Browse Market Structure

Naked Position

An in-depth look at naked positions in finance and trading, including their types, historical context, key events, and practical examples.

A naked position in trading refers to a situation where an investor has entered a position (either buying or selling an asset) without any hedging or offsetting positions. This can involve holding securities, derivatives, or other financial instruments without any coverage against adverse price movements.

Types

Naked positions can be broadly categorized based on the type of asset involved:

  • Naked Call: Selling a call option without owning the underlying asset.
  • Naked Put: Selling a put option without having a short position in the underlying asset.
  • Naked Short Selling: Selling securities one does not own, intending to buy them back at a lower price.

Mathematical Models

For options, the risk profile of a naked call or put can be represented using profit/loss diagrams: In a naked call, the potential loss is unlimited, while the gain is limited to the premium received. In a naked put, the loss can be significant but is limited to the asset price reaching zero.

Importance

Naked positions play a crucial role in the functioning of markets, providing liquidity and facilitating price discovery. However, they are inherently risky due to their unhedged nature.

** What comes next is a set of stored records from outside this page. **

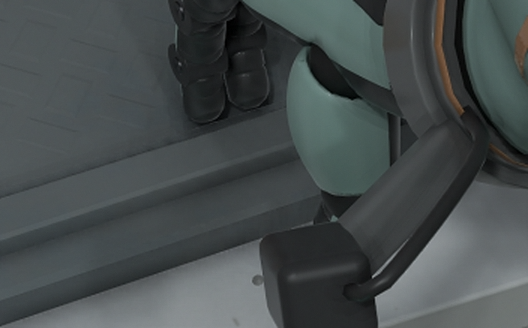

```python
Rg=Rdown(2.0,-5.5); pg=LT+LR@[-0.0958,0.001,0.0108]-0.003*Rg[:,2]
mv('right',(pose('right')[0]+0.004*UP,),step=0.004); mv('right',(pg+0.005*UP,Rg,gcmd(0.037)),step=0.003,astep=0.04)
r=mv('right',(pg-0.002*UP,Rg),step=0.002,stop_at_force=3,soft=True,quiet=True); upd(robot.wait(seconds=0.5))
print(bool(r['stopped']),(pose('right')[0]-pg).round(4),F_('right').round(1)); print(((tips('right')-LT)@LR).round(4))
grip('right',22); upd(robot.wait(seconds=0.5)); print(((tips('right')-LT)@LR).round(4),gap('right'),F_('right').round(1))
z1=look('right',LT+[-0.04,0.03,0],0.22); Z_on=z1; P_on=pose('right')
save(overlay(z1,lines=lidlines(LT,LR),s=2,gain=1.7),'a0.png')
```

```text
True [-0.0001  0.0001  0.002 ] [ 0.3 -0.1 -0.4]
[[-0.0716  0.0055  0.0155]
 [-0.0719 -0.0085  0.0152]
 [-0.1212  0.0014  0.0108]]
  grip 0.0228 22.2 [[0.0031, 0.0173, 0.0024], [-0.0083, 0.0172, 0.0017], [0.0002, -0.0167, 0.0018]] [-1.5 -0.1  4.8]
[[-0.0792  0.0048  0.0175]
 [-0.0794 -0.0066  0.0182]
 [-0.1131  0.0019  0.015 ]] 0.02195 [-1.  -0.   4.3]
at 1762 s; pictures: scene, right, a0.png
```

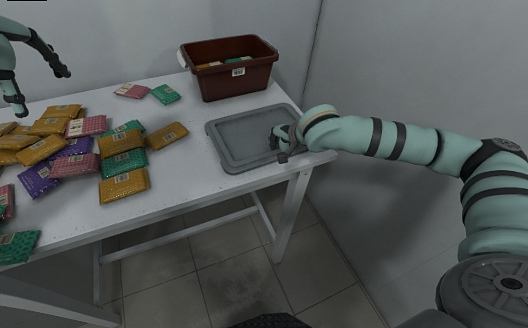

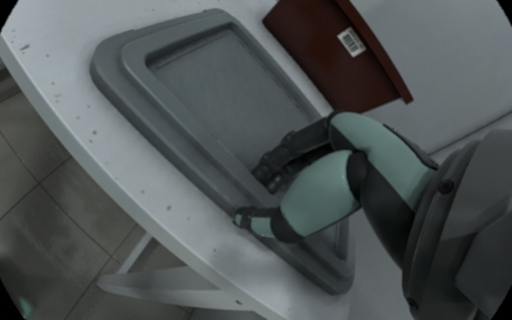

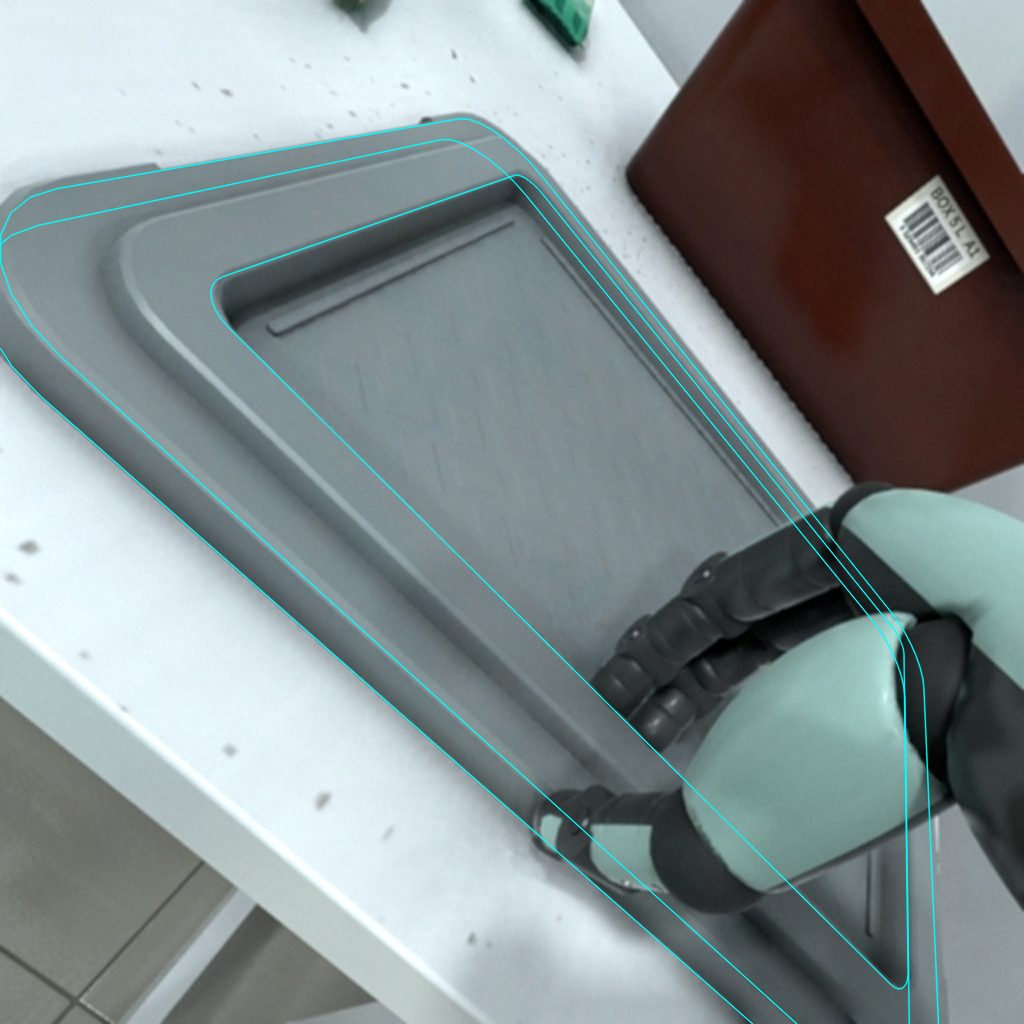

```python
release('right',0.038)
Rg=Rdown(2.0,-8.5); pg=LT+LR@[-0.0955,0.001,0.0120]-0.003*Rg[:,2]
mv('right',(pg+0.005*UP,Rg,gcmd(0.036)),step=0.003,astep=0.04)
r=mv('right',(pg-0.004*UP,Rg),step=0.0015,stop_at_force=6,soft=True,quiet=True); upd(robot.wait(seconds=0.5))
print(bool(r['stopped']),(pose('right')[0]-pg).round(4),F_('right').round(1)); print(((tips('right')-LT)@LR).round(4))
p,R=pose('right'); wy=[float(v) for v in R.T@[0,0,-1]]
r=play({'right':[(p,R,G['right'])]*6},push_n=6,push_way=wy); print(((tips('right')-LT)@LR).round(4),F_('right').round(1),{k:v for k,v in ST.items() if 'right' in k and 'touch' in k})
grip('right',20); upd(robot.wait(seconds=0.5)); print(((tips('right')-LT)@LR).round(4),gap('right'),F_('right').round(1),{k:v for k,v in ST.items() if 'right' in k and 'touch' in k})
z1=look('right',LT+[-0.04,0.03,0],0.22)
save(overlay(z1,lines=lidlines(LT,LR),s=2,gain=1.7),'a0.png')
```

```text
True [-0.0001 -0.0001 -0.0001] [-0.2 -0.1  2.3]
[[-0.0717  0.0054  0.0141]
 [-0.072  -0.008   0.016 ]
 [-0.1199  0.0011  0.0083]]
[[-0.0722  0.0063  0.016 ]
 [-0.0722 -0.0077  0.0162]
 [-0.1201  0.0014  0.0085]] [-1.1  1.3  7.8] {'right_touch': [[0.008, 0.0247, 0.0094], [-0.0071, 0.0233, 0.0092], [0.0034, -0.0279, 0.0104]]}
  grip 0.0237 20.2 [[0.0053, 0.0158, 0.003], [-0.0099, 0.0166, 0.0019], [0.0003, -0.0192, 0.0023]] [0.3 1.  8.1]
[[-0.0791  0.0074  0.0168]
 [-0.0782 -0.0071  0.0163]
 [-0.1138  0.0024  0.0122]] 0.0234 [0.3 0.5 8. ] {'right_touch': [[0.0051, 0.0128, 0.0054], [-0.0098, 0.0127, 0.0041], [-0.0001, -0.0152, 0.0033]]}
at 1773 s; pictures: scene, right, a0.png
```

  • Covered Position: Holding an offsetting position to mitigate risk.
  • Margin: Borrowing money to trade securities, often required for naked positions.

FAQs

Q: What is the main risk of a naked position?
A: The main risk is unlimited potential losses due to the lack of an offsetting position.

Q: Why would a trader take a naked position?
A: Traders may take naked positions to capitalize on expected price movements without the constraints of hedging.

Q: Are naked positions legal?
A: Yes, but they are subject to regulations and margin requirements to control risk.